Педагоги стремились к созданию современной педагогической системы в православной традиции. Сотрудниками Кабинета разрабатывался проект новой религиозной педагогики и школы. Проект задавал строго православное направление педагогической деятельности и не сбрасывал со счета возможности служения своей родной стране: «Мы являемся противниками интерконфессиональной школы — фактическое религиозное преподавание, ограниченное рамками общехристианского учения, обедняет религиозное преподавание до крайней степени. <…> Для детей и подростков чрезвычайно важна конкретная религиозная жизнь, включающая и быт, и связь с Церковью. Особенно в православии, с богатством культуры и полной церковной жизнью уместиться в рамки интерконфессиональной школы было бы совершенно невозможно — и если бы приходилось выбирать, то мы предпочли бы нейтральную школу интерконфессиональной. Тем более неуместны в будущей России интерконфессиональные школы, которые или понижали бы религиозное самосознание детей, или, наоборот, привносили бы в школьную обстановку отзвуки борьбы, что совершенно неуместно… Обществу должна быть обеспечена возможность конфессионального или нейтрального отношения к религиозному воспитанию детей».

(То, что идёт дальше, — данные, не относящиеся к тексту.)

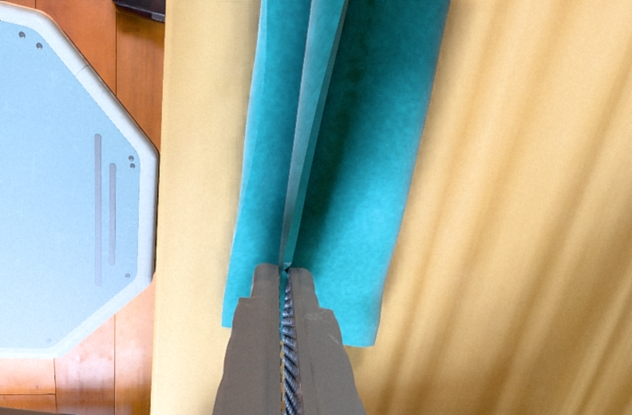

В планах новой религиозной школы во главу угла ставился вопрос о возврате ребенка к семье и национальности. В условиях кризиса семьи в эмиграции особое внимание было привлечено к проблеме интерната и лагеря. «К проблеме интерната надо относиться с большой осторожностью. Интернат — слишком закрытое учреждение со слишком определенным составом лиц. Утопично думать, что школа может исправить жизнь. В теперешней обстановке лучшим средством для воздействия на молодежь надо признать лагерь».

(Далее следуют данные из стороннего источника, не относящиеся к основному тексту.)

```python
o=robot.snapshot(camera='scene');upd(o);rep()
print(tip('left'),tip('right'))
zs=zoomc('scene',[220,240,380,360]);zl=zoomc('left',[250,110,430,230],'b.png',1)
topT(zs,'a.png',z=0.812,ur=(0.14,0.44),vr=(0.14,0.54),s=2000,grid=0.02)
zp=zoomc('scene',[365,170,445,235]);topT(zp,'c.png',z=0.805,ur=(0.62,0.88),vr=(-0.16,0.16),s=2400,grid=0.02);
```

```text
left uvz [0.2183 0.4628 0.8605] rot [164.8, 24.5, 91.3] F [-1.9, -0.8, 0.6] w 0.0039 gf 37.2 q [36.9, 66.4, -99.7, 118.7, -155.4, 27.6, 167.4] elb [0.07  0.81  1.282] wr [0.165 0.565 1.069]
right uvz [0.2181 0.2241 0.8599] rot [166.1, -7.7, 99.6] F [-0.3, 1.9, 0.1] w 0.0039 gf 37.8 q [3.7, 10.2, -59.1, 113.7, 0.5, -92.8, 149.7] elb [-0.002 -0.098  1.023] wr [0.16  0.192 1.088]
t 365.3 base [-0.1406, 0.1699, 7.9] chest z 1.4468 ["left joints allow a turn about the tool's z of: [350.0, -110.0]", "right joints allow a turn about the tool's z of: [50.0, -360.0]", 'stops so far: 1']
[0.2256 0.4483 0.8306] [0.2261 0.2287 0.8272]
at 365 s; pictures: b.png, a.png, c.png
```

Своеобразен подход сотрудников Кабинета к национально-патриотическому воспитанию: «Национальное воспитание осуществляется лишь через уяснение религиозного смысла чувства Родины… Пути воспитания национального чувства идут лишь через общее развитие духовной жизни, а не через обрядовую религиозность».

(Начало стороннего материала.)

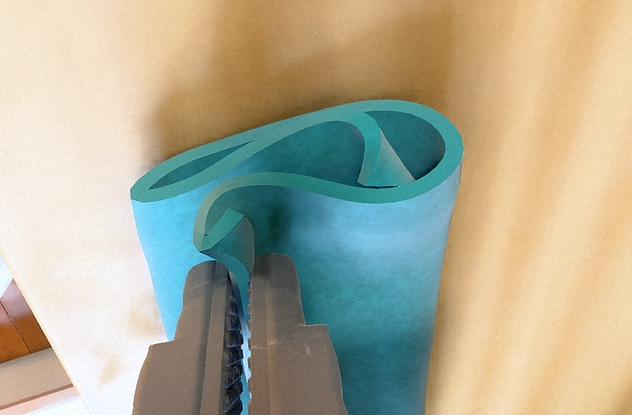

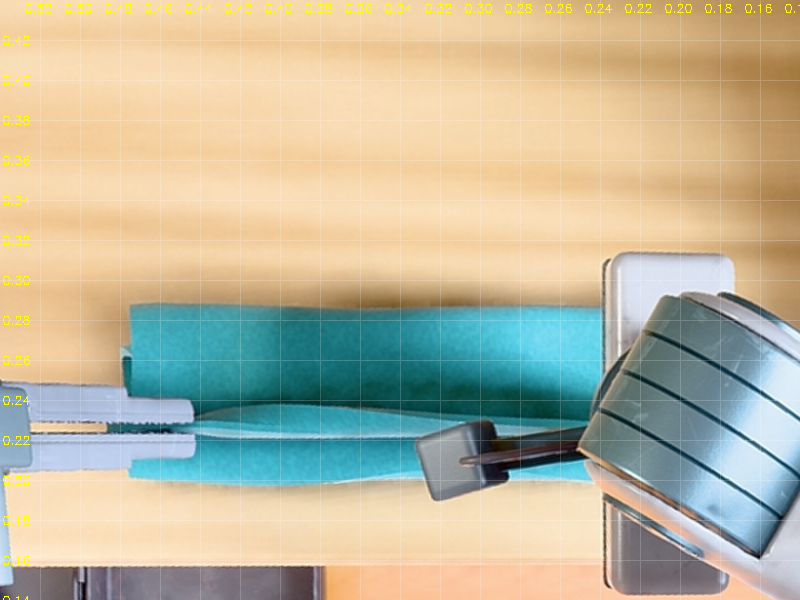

Особое внимание сотрудников Кабинета было обращено на проблему утраты национальности в рассеянии. Проблема денационализации наиболее отчетливо выразилась в уклонении детей эмиграции в две крайности — или потеря чувства принадлежности к русской культуре, быту, традициям, или идеализация всего, что связано с прежней Россией. В первом случае дети быстро ассимилировались к окружающей обстановке, утрачивая ощущение родины, чаще всего вне русской школы и особенно вне воздействия родной семьи.

Вторая категория детей — ученики русской школы и особенно живущие в русских интернатах. Обстановка, окружавшая этих детей, побуждала жить, главным образом, воспоминаниями о России и зачастую подогревала наболевшие и оскорбленные патриотические чувства. Педагоги осознавали, что решение этой проблемы возможно только в контексте общекультурного воспитания, чтобы дети не замыкались в национальной самодостаточности, что помешало бы им усвоить все, что есть ценного в западной культуре.

В очерке «Судьбы эмигрантской школы» В. Руднев так описывал положение русских в эмиграции: «Полумиллионная российская эмиграция, внешне распыленная среди других, а внутренне разделенная всяческими противоречиями, все же представляет собой некоторое органическое целое. Она объединена не только единством происхождения, но и общностью трагической судьбы, она в массе своей не перестает чувствовать себя нераздельной частью русского народа и только в воссоединении с ним мыслит свою будущую судьбу.

Всякая сколько-нибудь значительная национальная группа, оказавшаяся в аналогичных условиях, будь то эмиграция, национальное меньшинство или временно утратившая государственное бытие народность, — под угрозой гибели находит в себе самой духовные силы для борьбы за утверждение своей национальной особенности. У русских эмигрантов такой же инстинкт национального самосохранения, как у армян, евреев, поляков или чехов».

Одним из путей укрепления национального единства русской эмиграции была забота о детях. В 1924 году в Праге состоялись два педагогических совещания, посвященные методам внешкольной работы. Участники совещаний рассмотрели длинный список конкретных мер: учреждение воскресно-четверговых курсов по национальным предметам при лицеях и русских церковных приходах; обустройство детских домов и клубов, детских библиотек; издание детского журнала; проведение тематических чтений по русской истории и литературе, детских праздников; создание кружков по изучению России — музыкальных, фольклорных, театральных; выезд в летние лагеря и колонии при монастырях.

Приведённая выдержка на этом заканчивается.